Goldoni's light hearted and mischievous Il Campiello is an artistic, happy production. Stephen Heatley has made sure that the student actors have as much or more fun as the audience. With clever and picturesque black and white cut outs the acting area is transformed into a city square with a central fountain. The uniformly black clad actors with traditional white face make-up become severally 18th century citizens, servants or members of the nobility with the colourful aprons, hats, collars and cuffs of the inspired costume designer. The lighting emulates the Mediterranean sunlight and the preliminary and later incidental music is all Italian frivolity. Carnival atmosphere permeates this little area of Venice.

In romantic tradition the course of true love does not run smoothly. Mothers and an uncle endeavour to arrange the futures of the younger ladies and gentlemen. But again, true love wins out and after a lot of amusing confusion and quarrelling the right boy gets the right girl and the haranguing ambitious mothers and a guardian uncle are thwarted - not before one of the mothers has set her cap at the visiting Neapolitan nobleman and had a glance at the uncle.

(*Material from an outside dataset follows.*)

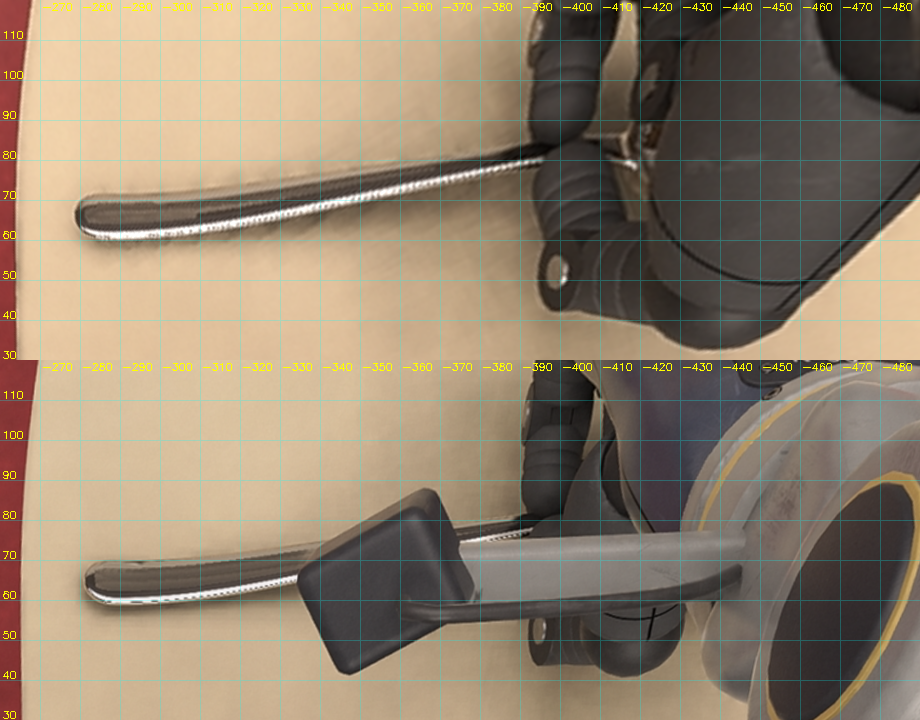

A Neapolitan count, delicately and stylishly played by Ryan Beil, spies Gasparina (Andrea Blakey) at her window overlooking the square and immediately falls for her. But she is closely guarded by her miserly uncle, who will not let her mingle with the hoi-polloi neighbours, who find her stuck up and spoilt. She successfully evades her guardian and meets the count, only to be discovered and sequestered again. However, on discovering that the count is a Neapolitan, as he is, the guardian uncle becomes more friendly towards him. But this sensitive soul is devastated by the noise generated by the neighbours and the carnival entertainment, and decides to move house and surrender his niece to her penniless admirer. Yes, this mask of nobility hides an impecunious spendthrift but an engaging and cunning young man.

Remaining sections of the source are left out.